Charles Dickens remarks in his celebrated novel Oliver Twist:
“A strain of gentle music, or the rippling of water in a silent place, or the odour of a flower, or the mention of a familiar word, will sometimes call up sudden dim remembrances of scenes that never were, in this life; which vanish like a breath; which some brief memory of a happier existence, long gone by, would seem to have awakened; which no voluntary exertion of the mind can ever recall.”
This is a direct explanation of Kālidāsa's verse[3].
We can have a look at yet another example that is in tune with Kālidāsa's observation: In the fifth act of Shakespeare’s Merchant of Venice, when Lorenzo lapses into an appreciation about music, Jessica says, “I am never merry when I hear sweet music.”

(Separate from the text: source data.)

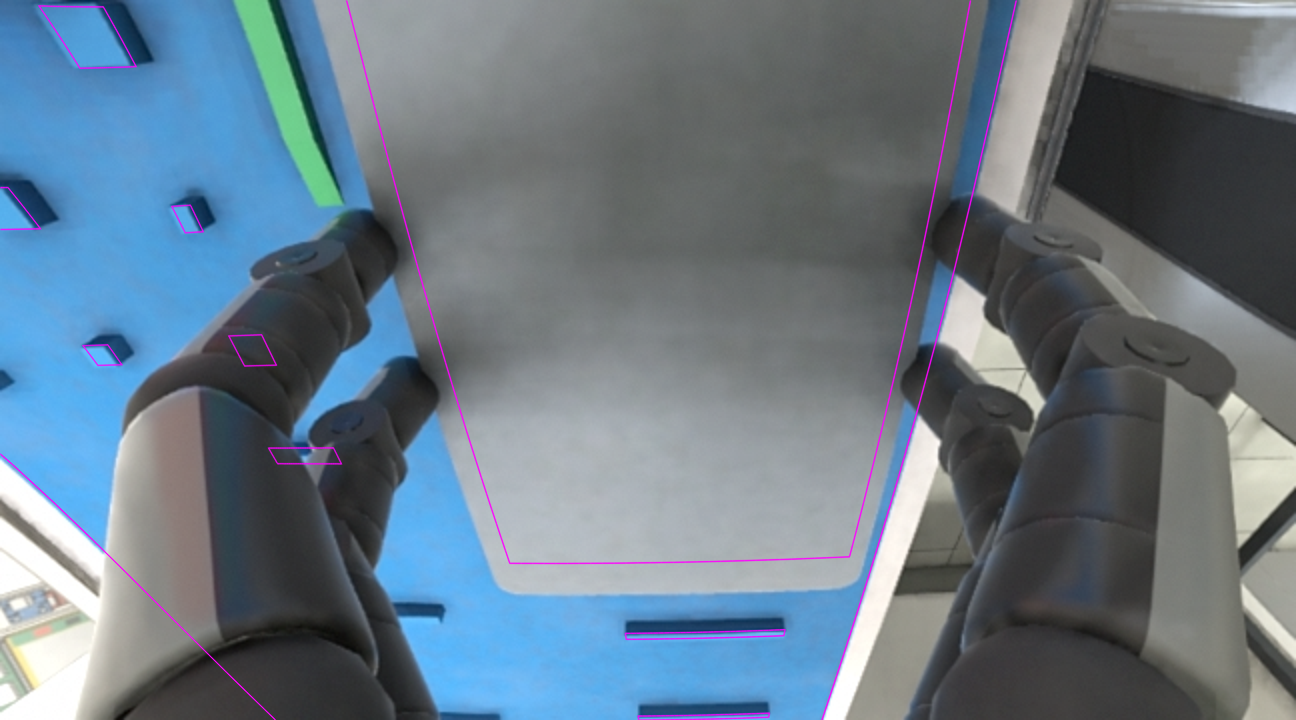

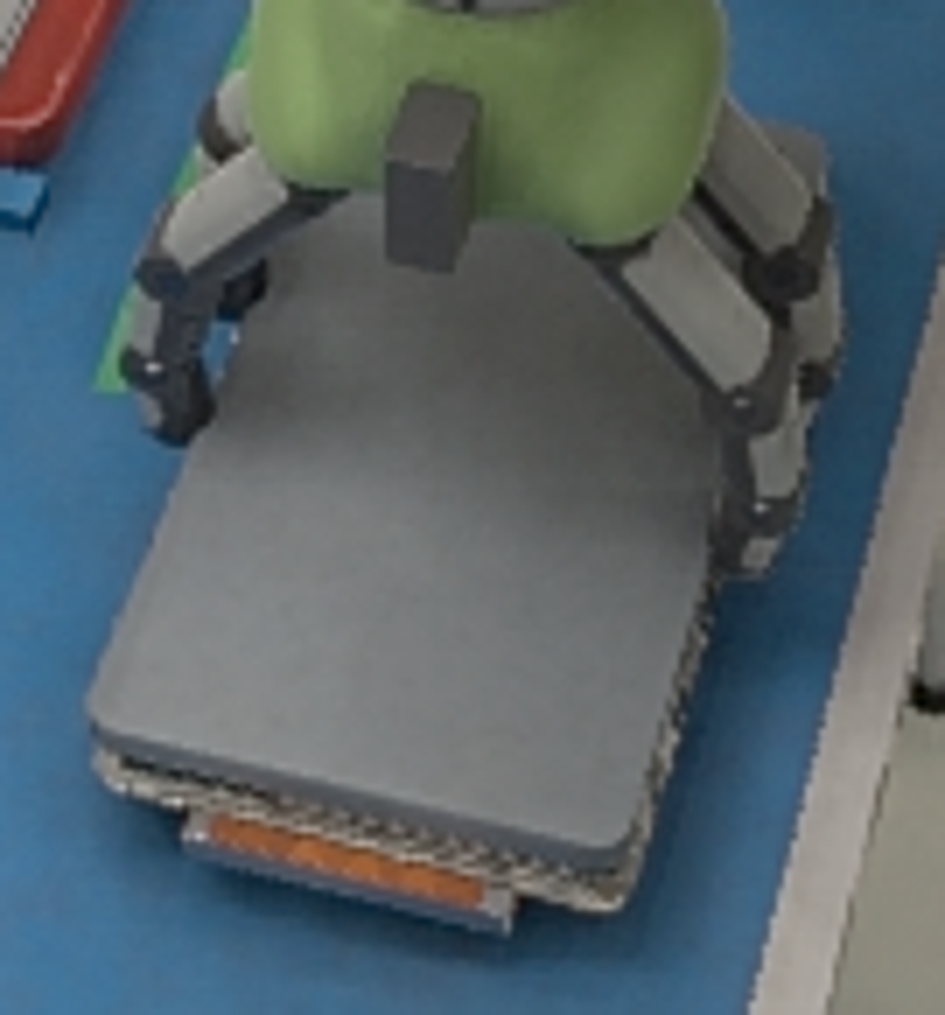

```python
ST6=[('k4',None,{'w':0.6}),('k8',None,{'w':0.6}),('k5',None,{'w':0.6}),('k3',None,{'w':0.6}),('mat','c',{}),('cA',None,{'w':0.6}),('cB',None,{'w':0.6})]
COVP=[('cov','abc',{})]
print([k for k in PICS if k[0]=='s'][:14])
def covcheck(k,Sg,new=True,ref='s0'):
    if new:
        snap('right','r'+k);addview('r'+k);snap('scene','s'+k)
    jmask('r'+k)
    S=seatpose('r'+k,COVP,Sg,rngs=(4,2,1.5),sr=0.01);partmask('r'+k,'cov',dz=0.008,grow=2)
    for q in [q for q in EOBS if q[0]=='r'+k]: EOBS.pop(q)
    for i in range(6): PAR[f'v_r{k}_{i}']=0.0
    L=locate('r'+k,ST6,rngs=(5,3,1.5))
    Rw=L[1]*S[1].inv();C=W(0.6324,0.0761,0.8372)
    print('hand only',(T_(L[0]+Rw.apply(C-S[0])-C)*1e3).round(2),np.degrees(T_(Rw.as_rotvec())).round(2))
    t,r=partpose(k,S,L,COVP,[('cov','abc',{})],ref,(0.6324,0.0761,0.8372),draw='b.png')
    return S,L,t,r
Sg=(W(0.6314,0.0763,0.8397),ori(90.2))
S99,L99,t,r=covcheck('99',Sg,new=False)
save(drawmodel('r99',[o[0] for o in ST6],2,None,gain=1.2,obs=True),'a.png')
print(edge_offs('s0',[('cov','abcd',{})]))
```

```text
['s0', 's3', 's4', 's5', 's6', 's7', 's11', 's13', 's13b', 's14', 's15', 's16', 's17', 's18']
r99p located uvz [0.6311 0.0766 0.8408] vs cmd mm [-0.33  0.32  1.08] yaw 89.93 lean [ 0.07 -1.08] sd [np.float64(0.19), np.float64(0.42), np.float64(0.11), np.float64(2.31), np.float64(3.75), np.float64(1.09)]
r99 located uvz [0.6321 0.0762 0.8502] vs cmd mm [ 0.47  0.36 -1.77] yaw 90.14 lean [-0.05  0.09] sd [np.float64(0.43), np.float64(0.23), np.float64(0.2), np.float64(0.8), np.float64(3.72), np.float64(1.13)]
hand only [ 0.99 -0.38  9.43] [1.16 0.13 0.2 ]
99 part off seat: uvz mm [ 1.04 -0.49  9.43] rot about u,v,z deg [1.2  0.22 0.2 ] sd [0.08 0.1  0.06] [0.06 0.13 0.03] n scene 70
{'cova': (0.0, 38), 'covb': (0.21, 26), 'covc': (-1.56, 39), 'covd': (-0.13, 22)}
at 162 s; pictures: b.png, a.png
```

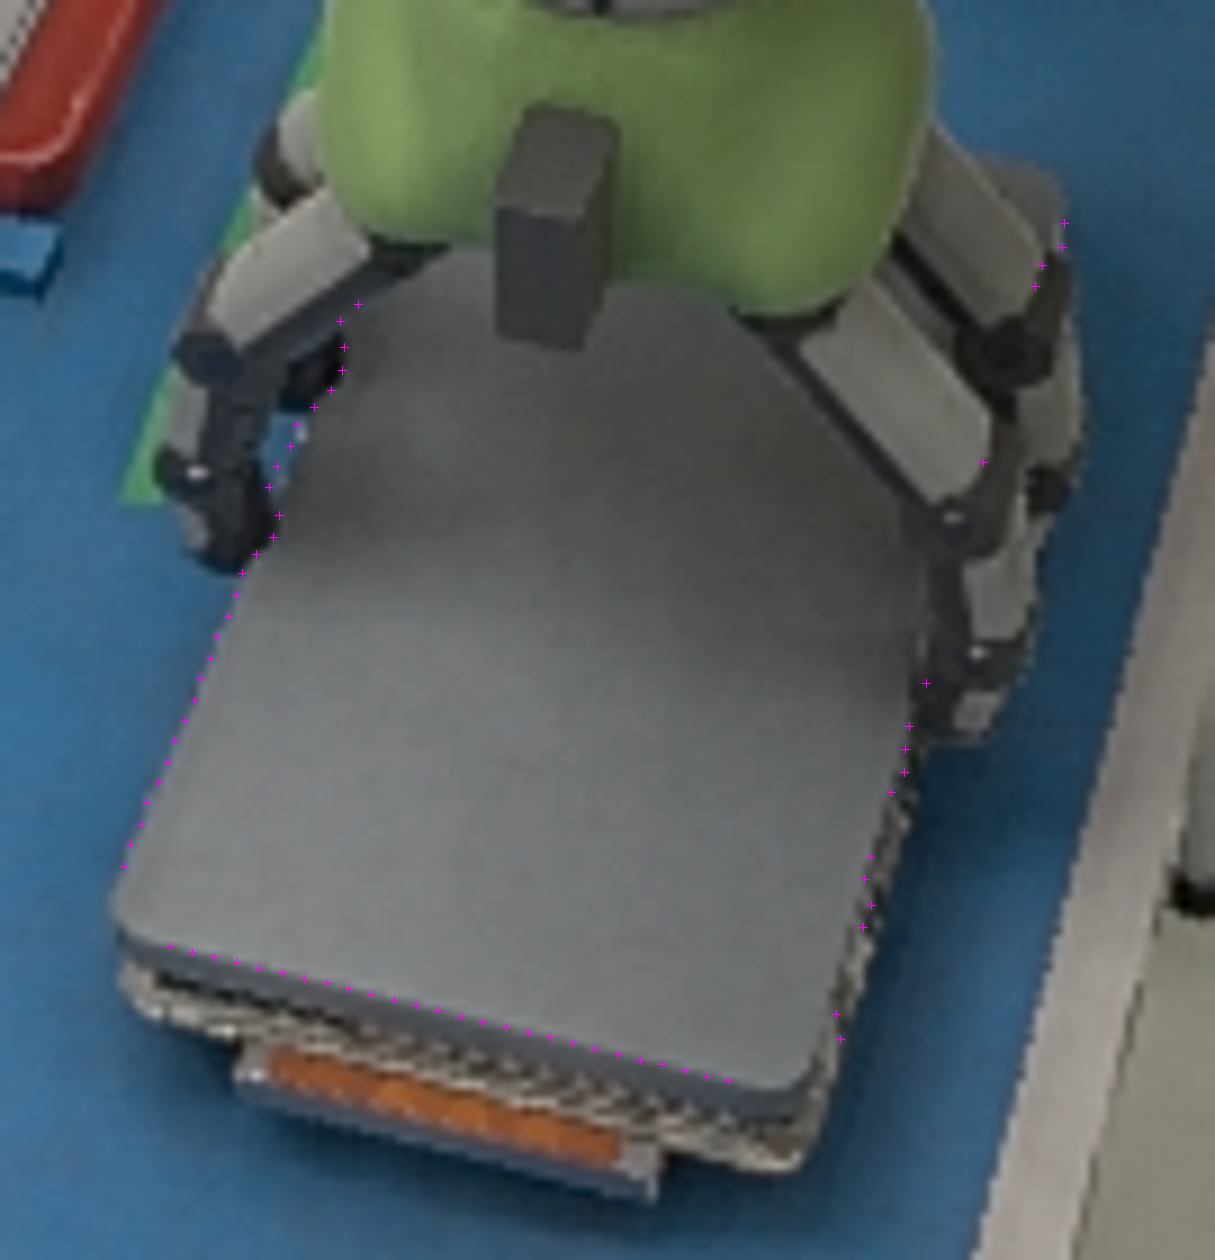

It is clear that while the depression caused by indulging in worldly affairs pains a person, the melancholy caused by involving in art does not bring about any pain. On the contrary, it creates a feeling of contentment; a state, albeit temporary, of being free from desires— tṛṣṇākṣaya-sukha. Is this not fascinating?
This is perhaps why Abhinavagupta, while explaining the seminal rasa-sūtra in Bharata's Nāṭyaśāstra, cites the aforementioned verse and makes it a point to clarify the meaning of the word ‘smarati’ used in it. According to him, its meaning should not be restricted to ‘memory’ as the tārkikas explain. Because, he says, it actually means a revelation—rasa itself revealed through a flash, pratibhāna, at a moment of incisive insight. During this process, therefore, likes and dislikes dissolve and pure, non-qualified enjoyment remains as experience. This experience is neither worldly (laukika) nor delusional (mithyā). To put it in a nutshell, worldly depression is invariably associated with self-interest; it therefore causes anguish. Melancholy associated with art, on the other hand, is meta-worldly, alaukika. Since self-interest has no bearing at this level, it does not cause pain, but instead brings about serenity of the mind, citta-viśrānti.
Footnotes
[1] In Sanskrit, muṇḍa means head and ruṇḍa refers to the body minus the head. Of late, it has become quite common in Kannada to use these two words in wrong contexts, one in place of the other. Hence this clarification.
[2] Kuvempu uses this aspect beautifully in his epic-poem Śrirāmāyaṇadarśanam.
[3] There is ample evidence to the support of the fact that Kālidāsa's works were popular in England even during Charles Dickens’ time.